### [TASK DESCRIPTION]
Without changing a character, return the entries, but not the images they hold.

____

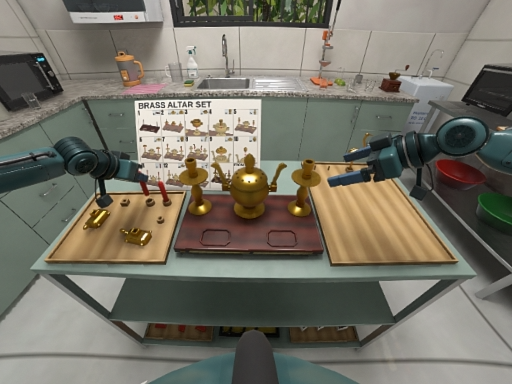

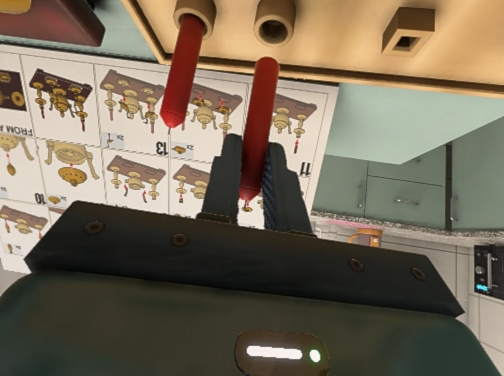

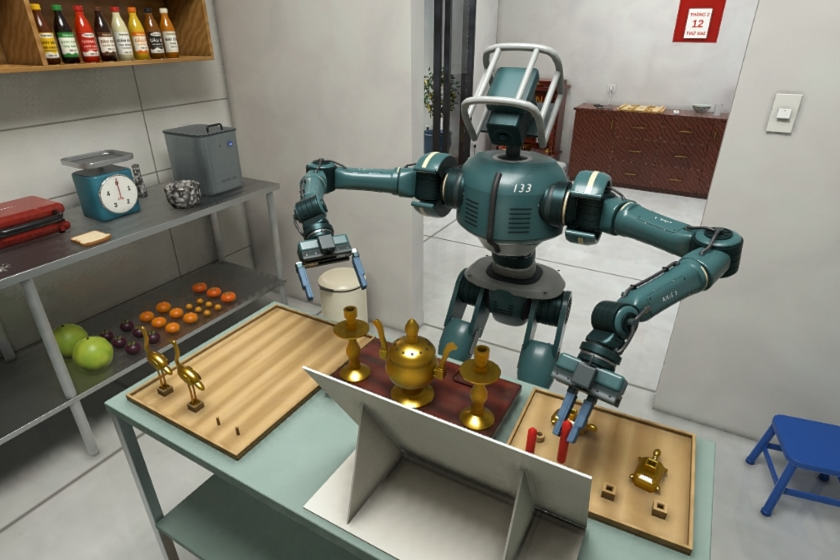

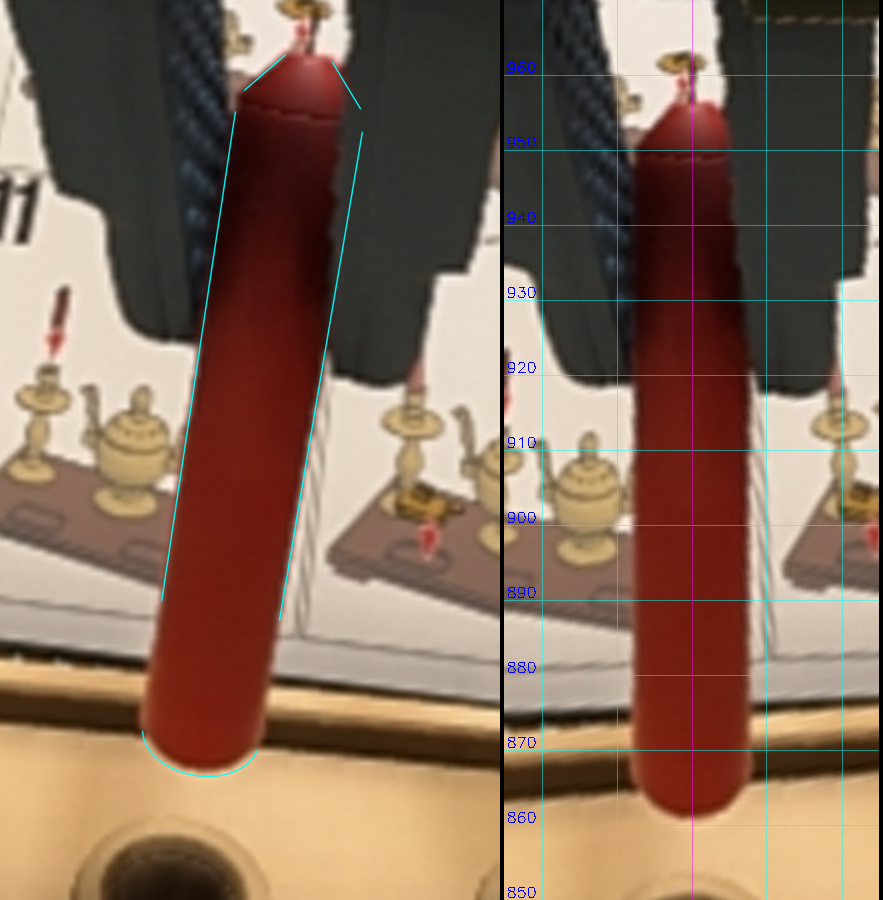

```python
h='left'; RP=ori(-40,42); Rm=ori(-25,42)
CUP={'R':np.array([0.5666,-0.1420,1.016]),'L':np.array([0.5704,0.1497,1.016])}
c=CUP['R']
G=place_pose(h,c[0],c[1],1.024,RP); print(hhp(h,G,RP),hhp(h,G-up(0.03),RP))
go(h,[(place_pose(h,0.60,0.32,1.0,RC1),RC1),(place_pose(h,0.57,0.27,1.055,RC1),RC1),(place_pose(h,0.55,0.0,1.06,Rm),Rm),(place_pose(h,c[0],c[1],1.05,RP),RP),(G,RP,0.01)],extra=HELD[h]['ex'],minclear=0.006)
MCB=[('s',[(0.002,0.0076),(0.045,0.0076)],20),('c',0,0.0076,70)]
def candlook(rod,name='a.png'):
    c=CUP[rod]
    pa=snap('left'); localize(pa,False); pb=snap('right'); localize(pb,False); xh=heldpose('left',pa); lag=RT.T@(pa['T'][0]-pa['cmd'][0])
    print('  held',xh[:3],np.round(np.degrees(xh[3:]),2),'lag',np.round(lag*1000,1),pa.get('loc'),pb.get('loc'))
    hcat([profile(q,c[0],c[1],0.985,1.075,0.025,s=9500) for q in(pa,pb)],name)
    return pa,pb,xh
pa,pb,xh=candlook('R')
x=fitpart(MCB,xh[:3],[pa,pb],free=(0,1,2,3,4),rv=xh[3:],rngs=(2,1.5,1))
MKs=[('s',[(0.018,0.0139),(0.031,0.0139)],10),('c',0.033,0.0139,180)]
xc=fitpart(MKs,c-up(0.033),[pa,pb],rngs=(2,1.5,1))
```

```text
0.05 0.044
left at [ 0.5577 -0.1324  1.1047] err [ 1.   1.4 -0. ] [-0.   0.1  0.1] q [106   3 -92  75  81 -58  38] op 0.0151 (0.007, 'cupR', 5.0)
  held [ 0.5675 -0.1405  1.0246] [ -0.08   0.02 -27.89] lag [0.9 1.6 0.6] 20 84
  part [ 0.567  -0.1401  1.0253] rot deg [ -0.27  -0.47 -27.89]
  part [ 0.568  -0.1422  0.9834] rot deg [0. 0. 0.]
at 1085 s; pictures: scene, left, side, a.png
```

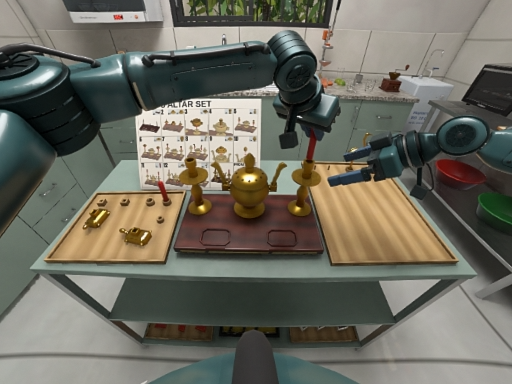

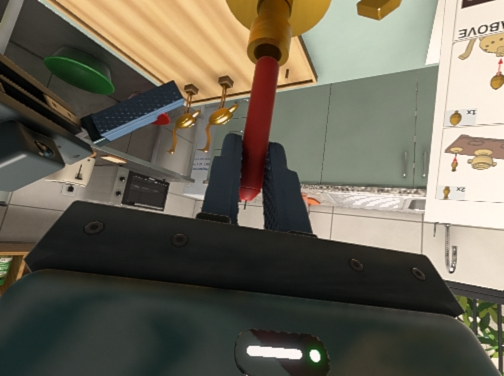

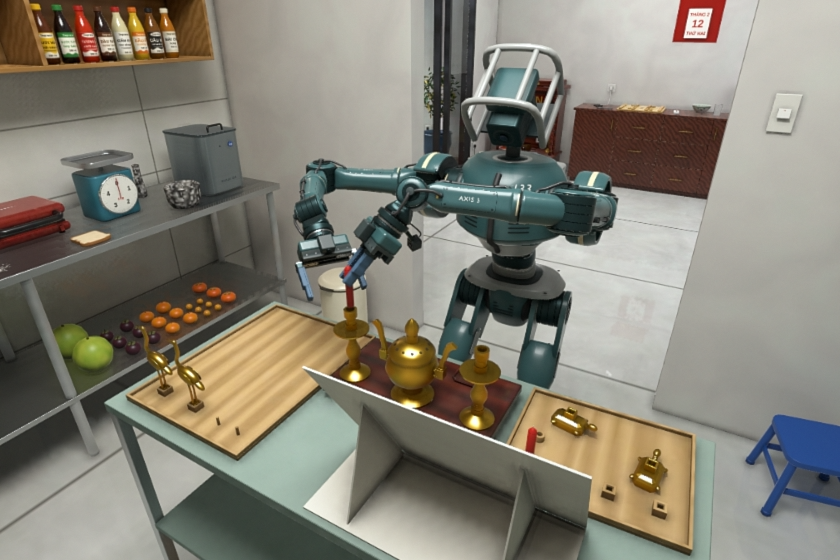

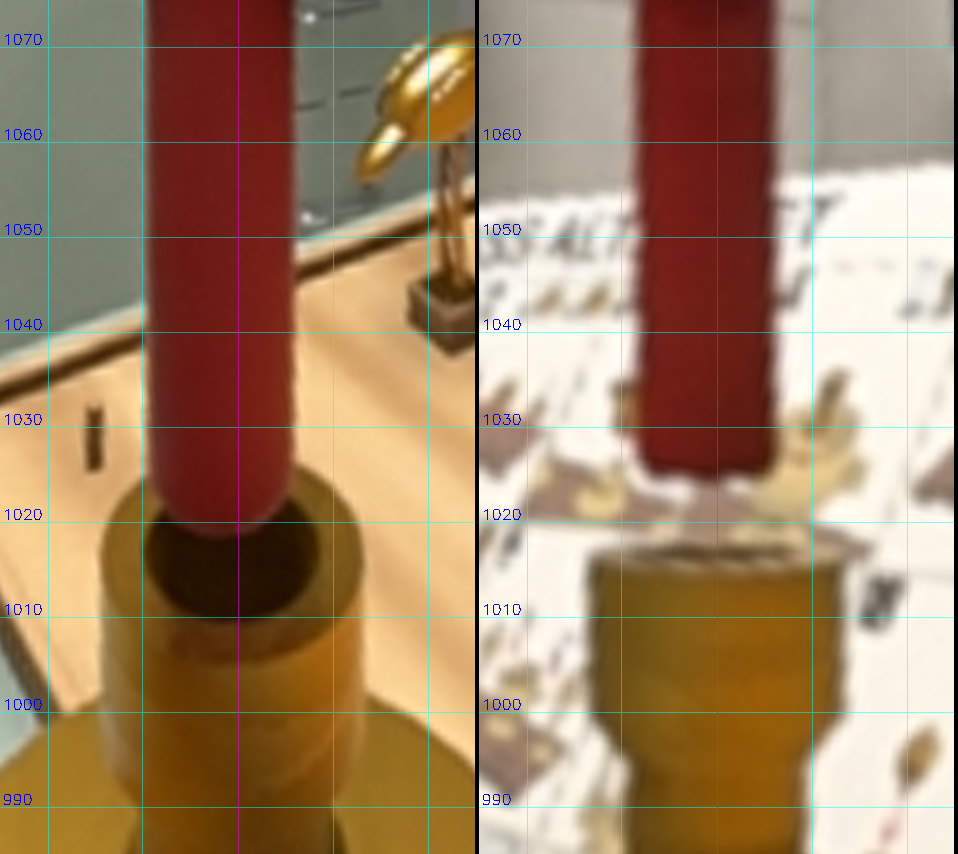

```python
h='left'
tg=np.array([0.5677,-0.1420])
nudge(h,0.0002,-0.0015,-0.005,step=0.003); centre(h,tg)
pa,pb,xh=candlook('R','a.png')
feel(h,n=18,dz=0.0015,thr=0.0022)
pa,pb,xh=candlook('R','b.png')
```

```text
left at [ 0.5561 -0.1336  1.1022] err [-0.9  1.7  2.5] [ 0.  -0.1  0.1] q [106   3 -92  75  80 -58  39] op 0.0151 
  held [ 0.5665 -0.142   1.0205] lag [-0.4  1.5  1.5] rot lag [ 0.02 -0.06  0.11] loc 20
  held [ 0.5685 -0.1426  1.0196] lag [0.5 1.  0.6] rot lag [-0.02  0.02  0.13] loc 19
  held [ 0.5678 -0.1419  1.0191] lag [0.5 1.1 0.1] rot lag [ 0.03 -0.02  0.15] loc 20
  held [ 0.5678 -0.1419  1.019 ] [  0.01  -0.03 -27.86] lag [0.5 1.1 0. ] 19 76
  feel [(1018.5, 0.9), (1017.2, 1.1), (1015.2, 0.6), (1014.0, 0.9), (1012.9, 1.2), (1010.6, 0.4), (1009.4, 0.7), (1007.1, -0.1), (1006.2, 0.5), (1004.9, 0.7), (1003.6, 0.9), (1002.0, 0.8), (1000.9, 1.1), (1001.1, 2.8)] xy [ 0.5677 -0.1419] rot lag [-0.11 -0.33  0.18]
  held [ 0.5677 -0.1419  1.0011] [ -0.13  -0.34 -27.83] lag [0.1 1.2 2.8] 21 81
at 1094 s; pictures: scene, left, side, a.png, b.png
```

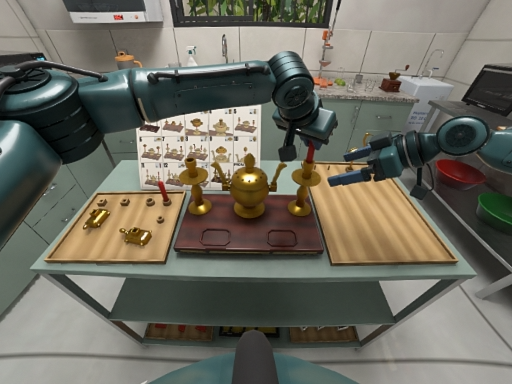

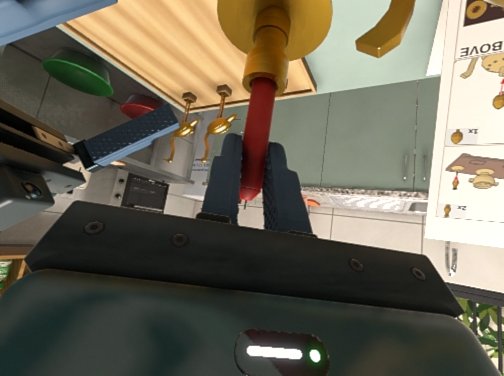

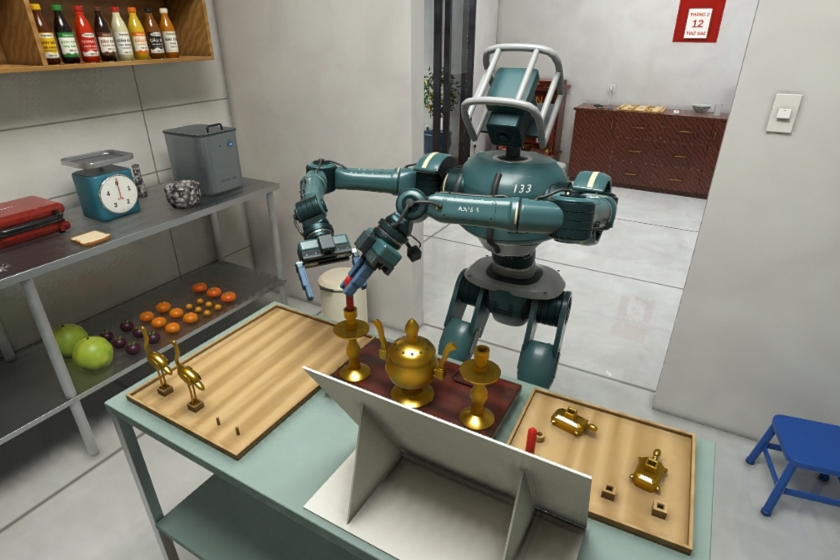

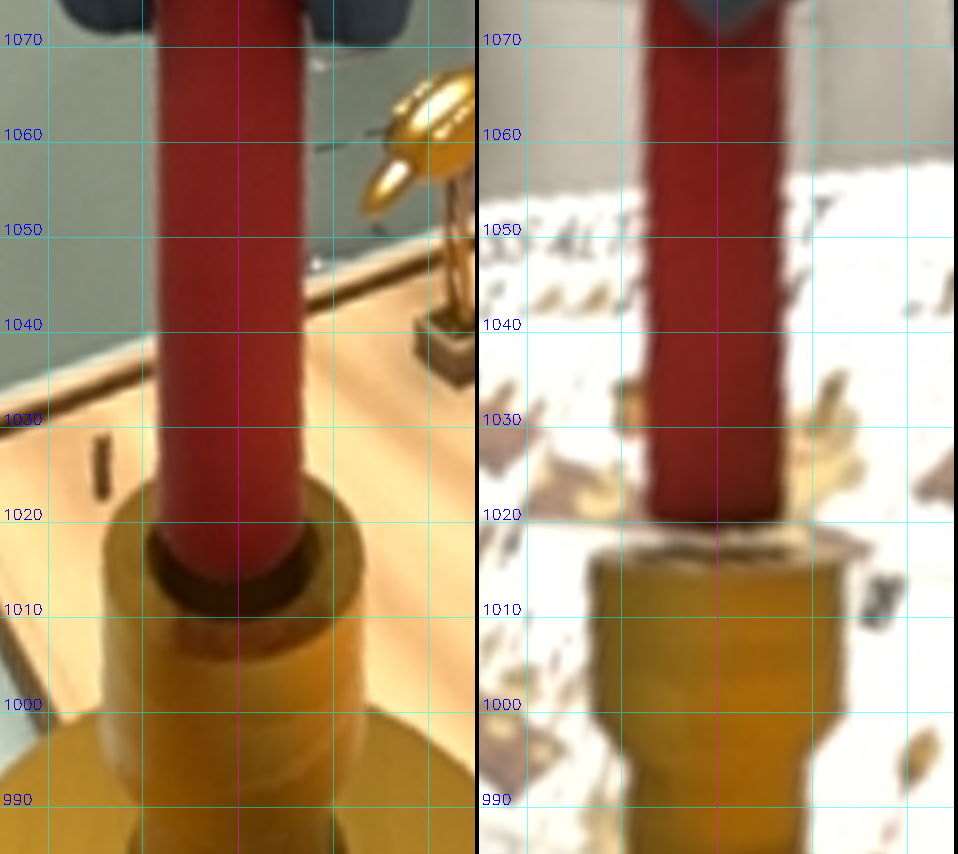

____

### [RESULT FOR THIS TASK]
```python
h='left'; RP=ori(-40,42); Rm=ori(-25,42)
CUP={'R':np.array([0.5666,-0.1420,1.016]),'L':np.array([0.5704,0.1497,1.016])}
c=CUP['R']
G=place_pose(h,c[0],c[1],1.024,RP); print(hhp(h,G,RP),hhp(h,G-up(0.03),RP))
go(h,[(place_pose(h,0.60,0.32,1.0,RC1),RC1),(place_pose(h,0.57,0.27,1.055,RC1),RC1),(place_pose(h,0.55,0.0,1.06,Rm),Rm),(place_pose(h,c[0],c[1],1.05,RP),RP),(G,RP,0.01)],extra=HELD[h]['ex'],minclear=0.006)
MCB=[('s',[(0.002,0.0076),(0.045,0.0076)],20),('c',0,0.0076,70)]
def candlook(rod,name='a.png'):
    c=CUP[rod]
    pa=snap('left'); localize(pa,False); pb=snap('right'); localize(pb,False); xh=heldpose('left',pa); lag=RT.T@(pa['T'][0]-pa['cmd'][0])
    print('  held',xh[:3],np.round(np.degrees(xh[3:]),2),'lag',np.round(lag*1000,1),pa.get('loc'),pb.get('loc'))
    hcat([profile(q,c[0],c[1],0.985,1.075,0.025,s=9500) for q in(pa,pb)],name)
    return pa,pb,xh
pa,pb,xh=candlook('R')
x=fitpart(MCB,xh[:3],[pa,pb],free=(0,1,2,3,4),rv=xh[3:],rngs=(2,1.5,1))
MKs=[('s',[(0.018,0.0139),(0.031,0.0139)],10),('c',0.033,0.0139,180)]
xc=fitpart(MKs,c-up(0.033),[pa,pb],rngs=(2,1.5,1))
```

```text
0.05 0.044
left at [ 0.5577 -0.1324  1.1047] err [ 1.   1.4 -0. ] [-0.   0.1  0.1] q [106   3 -92  75  81 -58  38] op 0.0151 (0.007, 'cupR', 5.0)
  held [ 0.5675 -0.1405  1.0246] [ -0.08   0.02 -27.89] lag [0.9 1.6 0.6] 20 84
  part [ 0.567  -0.1401  1.0253] rot deg [ -0.27  -0.47 -27.89]
  part [ 0.568  -0.1422  0.9834] rot deg [0. 0. 0.]
at 1085 s; pictures: scene, left, side, a.png
```





```python
h='left'
tg=np.array([0.5677,-0.1420])
nudge(h,0.0002,-0.0015,-0.005,step=0.003); centre(h,tg)
pa,pb,xh=candlook('R','a.png')
feel(h,n=18,dz=0.0015,thr=0.0022)
pa,pb,xh=candlook('R','b.png')
```

```text
left at [ 0.5561 -0.1336  1.1022] err [-0.9  1.7  2.5] [ 0.  -0.1  0.1] q [106   3 -92  75  80 -58  39] op 0.0151 
  held [ 0.5665 -0.142   1.0205] lag [-0.4  1.5  1.5] rot lag [ 0.02 -0.06  0.11] loc 20
  held [ 0.5685 -0.1426  1.0196] lag [0.5 1.  0.6] rot lag [-0.02  0.02  0.13] loc 19
  held [ 0.5678 -0.1419  1.0191] lag [0.5 1.1 0.1] rot lag [ 0.03 -0.02  0.15] loc 20
  held [ 0.5678 -0.1419  1.019 ] [  0.01  -0.03 -27.86] lag [0.5 1.1 0. ] 19 76
  feel [(1018.5, 0.9), (1017.2, 1.1), (1015.2, 0.6), (1014.0, 0.9), (1012.9, 1.2), (1010.6, 0.4), (1009.4, 0.7), (1007.1, -0.1), (1006.2, 0.5), (1004.9, 0.7), (1003.6, 0.9), (1002.0, 0.8), (1000.9, 1.1), (1001.1, 2.8)] xy [ 0.5677 -0.1419] rot lag [-0.11 -0.33  0.18]
  held [ 0.5677 -0.1419  1.0011] [ -0.13  -0.34 -27.83] lag [0.1 1.2 2.8] 21 81
at 1094 s; pictures: scene, left, side, a.png, b.png
```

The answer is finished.